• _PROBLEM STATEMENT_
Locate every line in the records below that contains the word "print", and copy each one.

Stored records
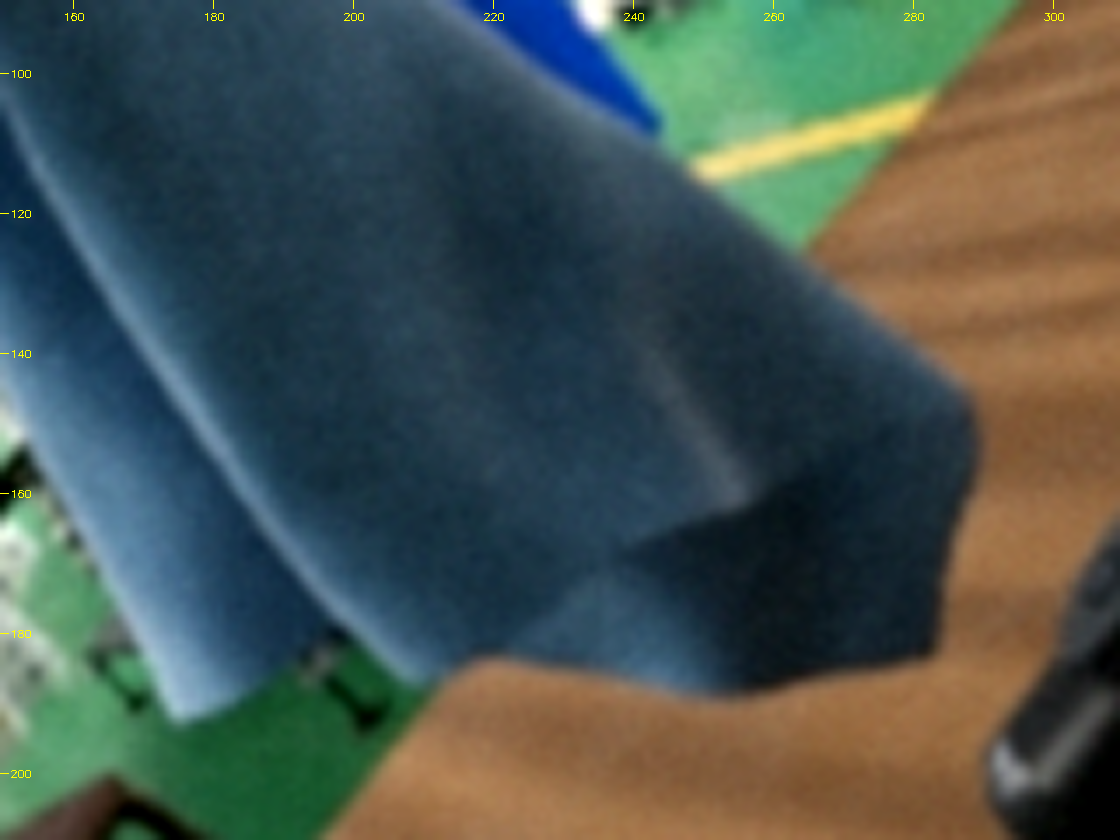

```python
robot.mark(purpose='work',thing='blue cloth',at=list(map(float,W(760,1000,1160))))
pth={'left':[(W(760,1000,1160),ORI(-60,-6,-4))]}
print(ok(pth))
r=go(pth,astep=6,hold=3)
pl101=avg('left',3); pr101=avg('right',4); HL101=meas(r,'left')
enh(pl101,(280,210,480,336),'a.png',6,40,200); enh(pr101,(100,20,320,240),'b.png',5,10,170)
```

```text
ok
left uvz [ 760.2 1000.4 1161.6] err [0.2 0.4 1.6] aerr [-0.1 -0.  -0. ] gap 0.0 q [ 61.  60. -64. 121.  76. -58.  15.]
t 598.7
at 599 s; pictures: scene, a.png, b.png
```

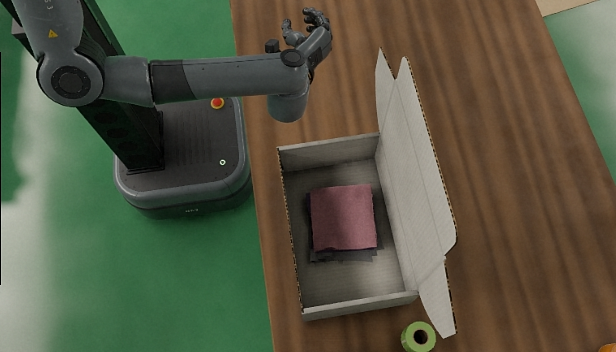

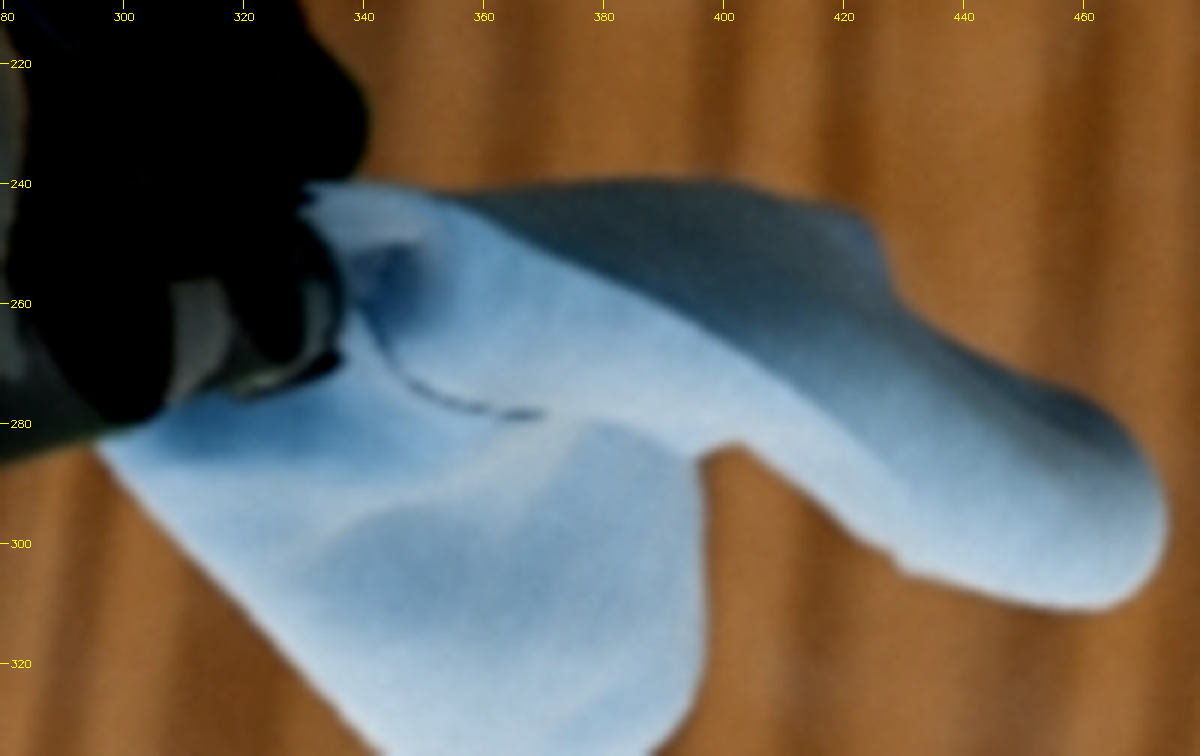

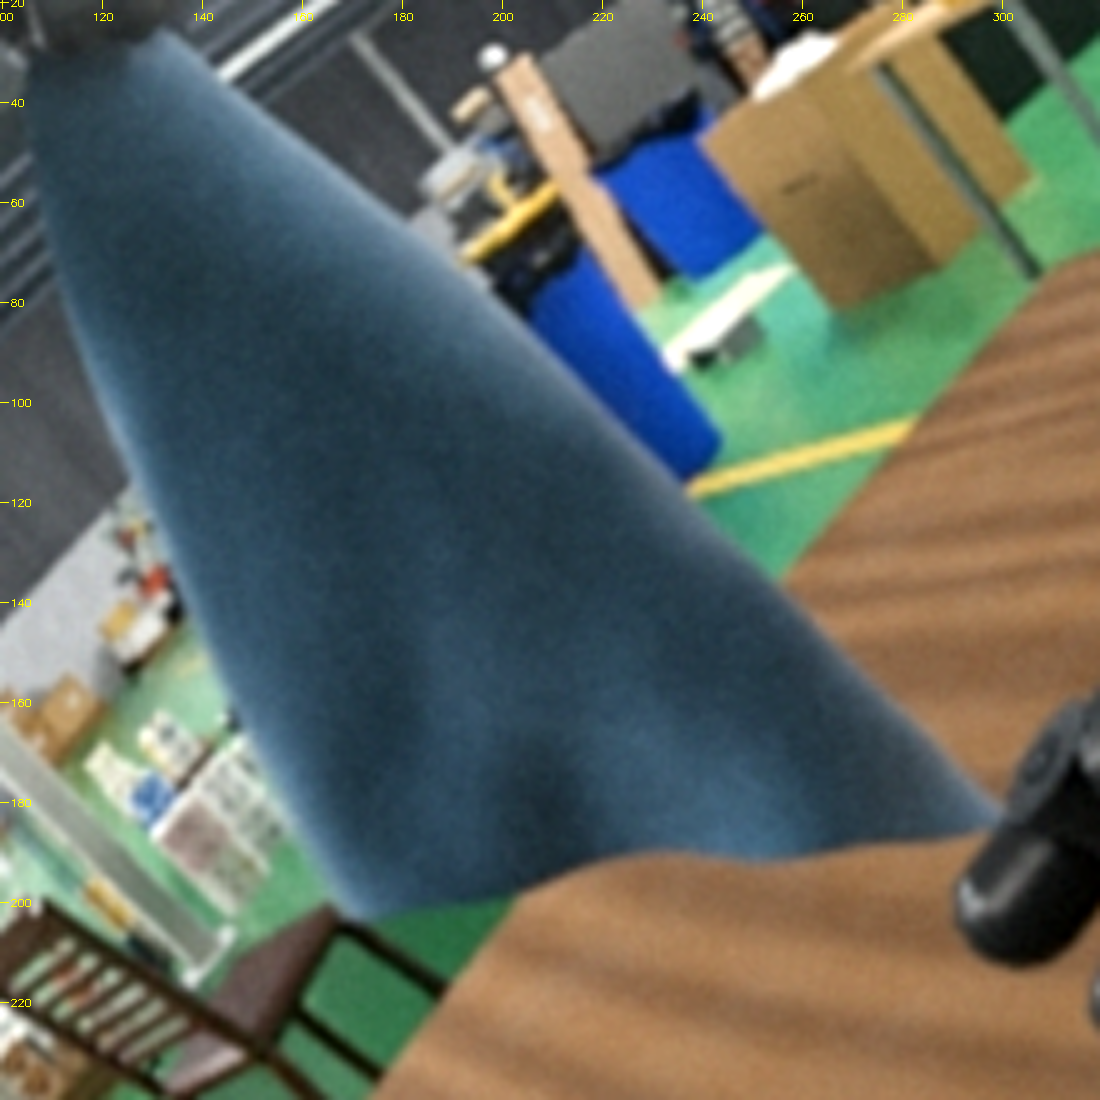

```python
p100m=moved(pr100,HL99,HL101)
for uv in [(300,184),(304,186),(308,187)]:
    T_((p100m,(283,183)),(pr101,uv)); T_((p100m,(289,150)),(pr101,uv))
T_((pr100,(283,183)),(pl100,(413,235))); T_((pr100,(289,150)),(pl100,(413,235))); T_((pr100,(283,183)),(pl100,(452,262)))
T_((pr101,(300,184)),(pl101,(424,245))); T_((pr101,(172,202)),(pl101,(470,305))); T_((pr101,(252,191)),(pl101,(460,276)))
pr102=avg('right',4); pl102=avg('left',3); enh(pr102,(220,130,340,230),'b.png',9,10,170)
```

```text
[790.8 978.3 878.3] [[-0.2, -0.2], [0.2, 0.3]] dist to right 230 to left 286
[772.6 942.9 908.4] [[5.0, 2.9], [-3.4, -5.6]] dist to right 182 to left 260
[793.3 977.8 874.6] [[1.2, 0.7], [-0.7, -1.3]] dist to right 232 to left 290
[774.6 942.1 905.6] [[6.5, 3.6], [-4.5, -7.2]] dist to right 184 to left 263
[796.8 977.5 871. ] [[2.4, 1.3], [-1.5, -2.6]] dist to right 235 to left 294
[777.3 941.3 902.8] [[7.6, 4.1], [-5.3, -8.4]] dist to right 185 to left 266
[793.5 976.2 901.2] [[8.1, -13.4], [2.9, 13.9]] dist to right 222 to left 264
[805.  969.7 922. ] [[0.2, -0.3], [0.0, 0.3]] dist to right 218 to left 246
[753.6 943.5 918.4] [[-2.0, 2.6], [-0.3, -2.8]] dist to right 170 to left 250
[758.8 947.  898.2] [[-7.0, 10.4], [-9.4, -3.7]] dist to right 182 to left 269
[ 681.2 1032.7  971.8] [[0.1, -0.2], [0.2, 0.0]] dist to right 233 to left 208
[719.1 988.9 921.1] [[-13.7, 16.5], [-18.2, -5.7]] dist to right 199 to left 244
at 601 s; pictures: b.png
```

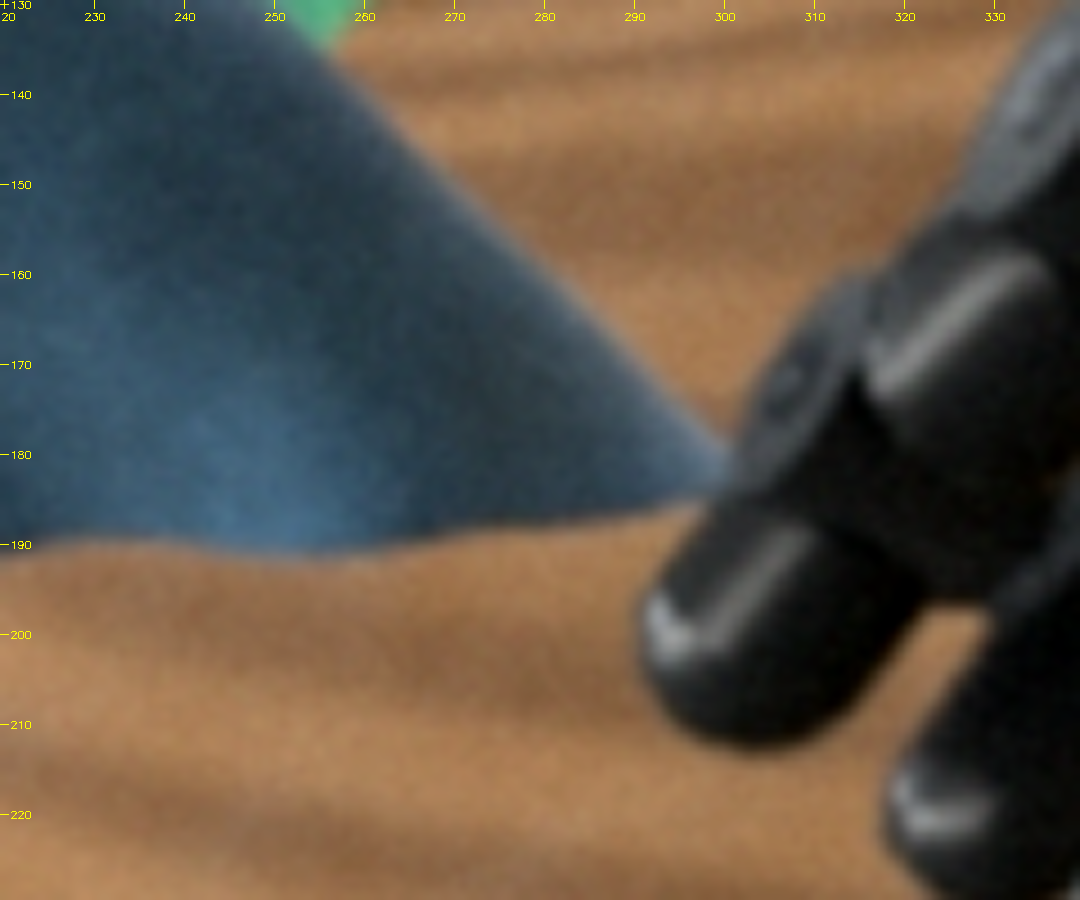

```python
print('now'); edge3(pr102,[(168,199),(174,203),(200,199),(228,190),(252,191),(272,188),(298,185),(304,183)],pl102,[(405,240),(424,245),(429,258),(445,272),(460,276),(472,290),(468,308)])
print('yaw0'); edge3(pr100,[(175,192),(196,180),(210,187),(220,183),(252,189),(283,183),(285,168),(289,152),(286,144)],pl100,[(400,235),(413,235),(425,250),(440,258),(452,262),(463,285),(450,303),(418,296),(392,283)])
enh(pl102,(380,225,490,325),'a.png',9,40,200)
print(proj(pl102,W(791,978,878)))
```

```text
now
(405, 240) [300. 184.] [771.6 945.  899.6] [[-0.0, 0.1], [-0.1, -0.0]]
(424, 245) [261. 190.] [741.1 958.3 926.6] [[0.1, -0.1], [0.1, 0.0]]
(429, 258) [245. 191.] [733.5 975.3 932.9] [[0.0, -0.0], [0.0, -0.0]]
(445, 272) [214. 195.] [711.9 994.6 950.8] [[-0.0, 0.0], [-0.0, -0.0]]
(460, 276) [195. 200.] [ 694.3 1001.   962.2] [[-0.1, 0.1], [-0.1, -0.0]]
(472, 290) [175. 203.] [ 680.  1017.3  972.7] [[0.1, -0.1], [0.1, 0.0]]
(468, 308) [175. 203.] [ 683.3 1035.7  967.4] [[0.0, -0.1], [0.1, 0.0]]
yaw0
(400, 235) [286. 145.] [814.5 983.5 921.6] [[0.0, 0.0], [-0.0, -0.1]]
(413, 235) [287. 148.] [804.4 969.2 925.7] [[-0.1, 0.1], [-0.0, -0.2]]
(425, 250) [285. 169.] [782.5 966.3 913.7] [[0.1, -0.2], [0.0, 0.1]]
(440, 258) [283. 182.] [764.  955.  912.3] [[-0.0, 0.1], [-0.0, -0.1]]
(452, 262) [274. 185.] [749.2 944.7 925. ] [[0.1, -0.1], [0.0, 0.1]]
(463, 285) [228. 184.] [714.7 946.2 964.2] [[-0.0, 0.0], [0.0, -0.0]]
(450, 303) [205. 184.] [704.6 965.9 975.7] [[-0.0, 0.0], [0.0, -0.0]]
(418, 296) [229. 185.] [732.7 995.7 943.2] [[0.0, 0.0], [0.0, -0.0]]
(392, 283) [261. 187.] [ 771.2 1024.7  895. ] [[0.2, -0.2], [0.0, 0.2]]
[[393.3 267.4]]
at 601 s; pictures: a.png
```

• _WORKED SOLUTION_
print(ok(pth))
print('now'); edge3(pr102,[(168,199),(174,203),(200,199),(228,190),(252,191),(272,188),(298,185),(304,183)],pl102,[(405,240),(424,245),(429,258),(445,272),(460,276),(472,290),(468,308)])
print('yaw0'); edge3(pr100,[(175,192),(196,180),(210,187),(220,183),(252,189),(283,183),(285,168),(289,152),(286,144)],pl100,[(400,235),(413,235),(425,250),(440,258),(452,262),(463,285),(450,303),(418,296),(392,283)])
print(proj(pl102,W(791,978,878)))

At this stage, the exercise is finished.